6        Wisconsin Stat. § 980.08(4) (2001-02)[1] provides that the court shall grant a petition for supervised release unless the State proves by clear and convincing evidence that the person remains sexually violent, and a substantial probability remains that the person will engage in acts of sexual violence if not continued in institutional care.  The court may consider, among other things, the person’s mental history and present mental condition.  Id.  “Substantially probable” means “much more likely than not.”  State v. Curiel, 227 Wis. 2d 389, 422, 597 N.W.2d 697 (1999). 

7        The circuit court’s decision to grant supervised release under Wis. Stat. § 980.08(4) is discretionary.  State v. Seibert, 220 Wis. 2d 308, 314, 582 N.W.2d 745 (Ct. App. 1998).  We affirm discretionary decisions if the circuit court reaches a reasonable, articulated decision based on the facts of record and proper application of the law.  State v. Keding, 2002 WI 86, ¶13, 254 Wis. 2d 334, 646 N.W.2d 375.

8        Frier first contends that the circuit court erred by considering the jury’s 1997 verdict that Frier was a sexually violent person.  According to Frier, that 1997 verdict was simply not relevant to assessing Frier’s current mental status, and the court’s use of it served to create a presumption in favor of continued institutionalization.  We disagree.  Frier’s status, as determined in 1997, was highly relevant to whether that status had changed or, as Frier argues, whether the evidence that helped determine the 1997 finding was in error.  The circuit court properly placed the burden on the State to prove that Frier’s status had not changed.  Nothing in Wis. Stat. § 980.08(4) required the court to decide Frier’s eligibility for supervised release without regard to why he was committed in the first place. 

9        Frier next contends that this court should grant him a rehearing in the interest of justice because the circuit court’s decision may have been improperly influenced (“tainted”) by Frier’s refusal to cooperate with Dr. Sherry.  Prompting that argument is the following exchange that occurred while the circuit court was announcing its decision from the bench. 

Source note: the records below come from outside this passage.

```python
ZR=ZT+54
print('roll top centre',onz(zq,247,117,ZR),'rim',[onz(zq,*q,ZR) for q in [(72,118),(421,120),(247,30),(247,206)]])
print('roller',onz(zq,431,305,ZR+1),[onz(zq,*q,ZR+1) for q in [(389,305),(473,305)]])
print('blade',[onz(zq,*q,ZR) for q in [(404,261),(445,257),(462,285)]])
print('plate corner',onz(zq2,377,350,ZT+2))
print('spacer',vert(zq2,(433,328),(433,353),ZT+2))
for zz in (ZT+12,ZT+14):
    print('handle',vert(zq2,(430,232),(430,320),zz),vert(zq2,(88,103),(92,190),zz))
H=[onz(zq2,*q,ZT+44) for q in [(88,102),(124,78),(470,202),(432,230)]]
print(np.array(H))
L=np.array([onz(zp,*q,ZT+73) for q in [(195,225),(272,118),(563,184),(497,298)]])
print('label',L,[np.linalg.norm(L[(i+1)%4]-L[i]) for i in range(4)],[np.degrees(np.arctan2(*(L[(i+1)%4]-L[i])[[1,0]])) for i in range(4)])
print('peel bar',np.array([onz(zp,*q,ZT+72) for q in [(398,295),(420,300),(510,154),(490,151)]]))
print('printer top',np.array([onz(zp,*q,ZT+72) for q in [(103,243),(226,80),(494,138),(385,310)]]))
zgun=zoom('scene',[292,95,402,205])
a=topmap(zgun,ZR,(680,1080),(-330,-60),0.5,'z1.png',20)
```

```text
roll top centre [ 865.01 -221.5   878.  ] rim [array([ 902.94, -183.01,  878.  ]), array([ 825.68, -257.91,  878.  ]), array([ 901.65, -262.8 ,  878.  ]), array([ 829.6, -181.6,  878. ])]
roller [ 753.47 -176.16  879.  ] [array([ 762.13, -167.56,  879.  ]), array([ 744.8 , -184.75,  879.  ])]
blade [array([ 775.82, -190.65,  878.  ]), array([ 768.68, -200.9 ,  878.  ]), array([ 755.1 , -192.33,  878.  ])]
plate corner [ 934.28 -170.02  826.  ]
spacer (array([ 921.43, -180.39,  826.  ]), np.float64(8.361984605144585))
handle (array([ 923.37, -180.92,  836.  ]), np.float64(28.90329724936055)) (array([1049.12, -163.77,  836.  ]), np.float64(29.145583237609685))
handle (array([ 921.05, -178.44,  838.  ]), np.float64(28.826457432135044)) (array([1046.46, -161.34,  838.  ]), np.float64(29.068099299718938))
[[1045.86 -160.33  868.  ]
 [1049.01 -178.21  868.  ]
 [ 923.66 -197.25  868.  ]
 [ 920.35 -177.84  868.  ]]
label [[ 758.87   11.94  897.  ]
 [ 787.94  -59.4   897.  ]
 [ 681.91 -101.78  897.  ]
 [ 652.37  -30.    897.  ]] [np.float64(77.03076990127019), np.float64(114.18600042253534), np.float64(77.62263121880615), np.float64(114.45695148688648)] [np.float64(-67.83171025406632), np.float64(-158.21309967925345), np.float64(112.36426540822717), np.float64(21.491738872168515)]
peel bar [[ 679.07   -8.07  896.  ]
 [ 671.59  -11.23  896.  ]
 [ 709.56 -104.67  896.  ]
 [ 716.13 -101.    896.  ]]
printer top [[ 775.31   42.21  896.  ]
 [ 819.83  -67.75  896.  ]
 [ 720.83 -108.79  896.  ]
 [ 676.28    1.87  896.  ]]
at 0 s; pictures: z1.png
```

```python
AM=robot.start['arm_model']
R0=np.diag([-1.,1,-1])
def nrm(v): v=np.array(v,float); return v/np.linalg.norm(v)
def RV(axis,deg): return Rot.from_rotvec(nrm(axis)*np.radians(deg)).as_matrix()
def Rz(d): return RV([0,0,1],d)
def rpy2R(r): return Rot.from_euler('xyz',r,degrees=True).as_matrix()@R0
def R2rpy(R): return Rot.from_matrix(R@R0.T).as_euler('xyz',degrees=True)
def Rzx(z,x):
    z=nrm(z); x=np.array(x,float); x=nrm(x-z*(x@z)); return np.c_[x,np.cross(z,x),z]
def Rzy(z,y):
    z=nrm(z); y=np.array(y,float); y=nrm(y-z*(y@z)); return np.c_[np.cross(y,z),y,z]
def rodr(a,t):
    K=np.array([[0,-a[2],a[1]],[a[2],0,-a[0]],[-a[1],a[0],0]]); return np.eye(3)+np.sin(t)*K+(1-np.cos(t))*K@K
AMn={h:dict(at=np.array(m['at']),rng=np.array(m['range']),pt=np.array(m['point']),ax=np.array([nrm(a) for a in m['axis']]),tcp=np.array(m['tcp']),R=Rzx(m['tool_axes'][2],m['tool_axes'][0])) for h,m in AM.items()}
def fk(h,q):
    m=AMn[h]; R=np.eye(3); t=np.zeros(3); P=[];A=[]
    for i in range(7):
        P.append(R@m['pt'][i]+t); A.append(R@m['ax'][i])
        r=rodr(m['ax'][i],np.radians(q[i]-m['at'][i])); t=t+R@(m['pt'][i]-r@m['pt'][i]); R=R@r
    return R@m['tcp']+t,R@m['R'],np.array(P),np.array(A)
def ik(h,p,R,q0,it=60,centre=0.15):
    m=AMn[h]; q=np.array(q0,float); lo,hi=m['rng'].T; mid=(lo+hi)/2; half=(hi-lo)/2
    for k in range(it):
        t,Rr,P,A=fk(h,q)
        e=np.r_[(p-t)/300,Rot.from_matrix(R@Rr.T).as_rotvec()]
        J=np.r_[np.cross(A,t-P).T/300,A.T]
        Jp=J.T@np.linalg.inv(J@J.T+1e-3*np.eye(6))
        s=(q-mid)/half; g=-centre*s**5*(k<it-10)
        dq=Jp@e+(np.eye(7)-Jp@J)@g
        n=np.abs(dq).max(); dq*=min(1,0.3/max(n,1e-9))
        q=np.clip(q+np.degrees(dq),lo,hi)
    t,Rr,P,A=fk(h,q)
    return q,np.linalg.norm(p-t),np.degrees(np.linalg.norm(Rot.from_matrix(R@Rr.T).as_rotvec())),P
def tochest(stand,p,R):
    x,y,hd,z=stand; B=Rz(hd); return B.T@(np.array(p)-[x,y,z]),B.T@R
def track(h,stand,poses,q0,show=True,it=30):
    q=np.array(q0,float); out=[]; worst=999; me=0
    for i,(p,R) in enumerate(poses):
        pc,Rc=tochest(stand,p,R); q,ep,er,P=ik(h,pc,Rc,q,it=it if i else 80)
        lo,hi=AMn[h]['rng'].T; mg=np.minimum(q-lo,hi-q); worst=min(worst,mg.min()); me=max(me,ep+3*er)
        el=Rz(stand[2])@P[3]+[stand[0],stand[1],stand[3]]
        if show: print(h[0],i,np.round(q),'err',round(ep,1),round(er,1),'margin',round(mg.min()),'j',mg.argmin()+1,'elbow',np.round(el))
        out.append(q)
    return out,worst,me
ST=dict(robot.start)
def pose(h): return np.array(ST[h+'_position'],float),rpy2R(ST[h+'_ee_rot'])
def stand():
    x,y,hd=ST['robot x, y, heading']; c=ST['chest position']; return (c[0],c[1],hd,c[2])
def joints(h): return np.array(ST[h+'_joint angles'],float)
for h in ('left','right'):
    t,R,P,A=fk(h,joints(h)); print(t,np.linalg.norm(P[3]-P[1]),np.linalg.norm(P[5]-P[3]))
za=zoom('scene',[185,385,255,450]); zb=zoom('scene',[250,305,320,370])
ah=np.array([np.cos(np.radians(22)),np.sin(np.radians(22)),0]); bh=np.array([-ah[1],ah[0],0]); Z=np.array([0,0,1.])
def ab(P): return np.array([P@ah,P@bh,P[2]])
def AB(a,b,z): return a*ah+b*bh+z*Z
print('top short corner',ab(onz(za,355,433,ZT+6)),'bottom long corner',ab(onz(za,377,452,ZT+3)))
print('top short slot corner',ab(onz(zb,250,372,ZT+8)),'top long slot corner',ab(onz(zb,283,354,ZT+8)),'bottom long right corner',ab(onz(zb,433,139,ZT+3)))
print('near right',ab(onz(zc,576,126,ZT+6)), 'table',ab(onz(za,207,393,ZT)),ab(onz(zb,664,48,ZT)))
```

[THE COURT:]  Now, the Court also finds significant here … that Mr. Frier … also was not, according to Dr. Sherry, willing to be evaluated.

  And I hold it against Mr. Frier that there was not this evaluation, an interview by Dr. Sherry. 

MR. CALKINS:  Your Honor, … I believe under 980.03(2) Mr. Frier does have the right to remain silent, and I don’t think the Court can hold it against him, so if the Court is considering that a significant factor, I would ask the Court to reconsider. 

THE COURT:  Thank you, Mr. Calkins, for pointing that out, and I will review my notes some here.  The Court will not take that fact into account and will give it no weight.

10      Frier’s argument is unavailing.  There is no basis to conclude that the circuit court did, in fact, give weight to Frier’s refusal to submit to an evaluation by Dr. Sherry.  The court expressly stated that it gave no weight to that fact, and we accept that statement on its face.  Accordingly, we need not address whether the circuit court could have properly considered Frier’s refusal to cooperate.

            By the Court.—Order affirmed.

            This opinion will not be published.  Wis. Stat. Rule 809.23(1)(b)5.

 


 

 



[1]  All references to the Wisconsin Statutes are to the 2001-02 version unless otherwise noted.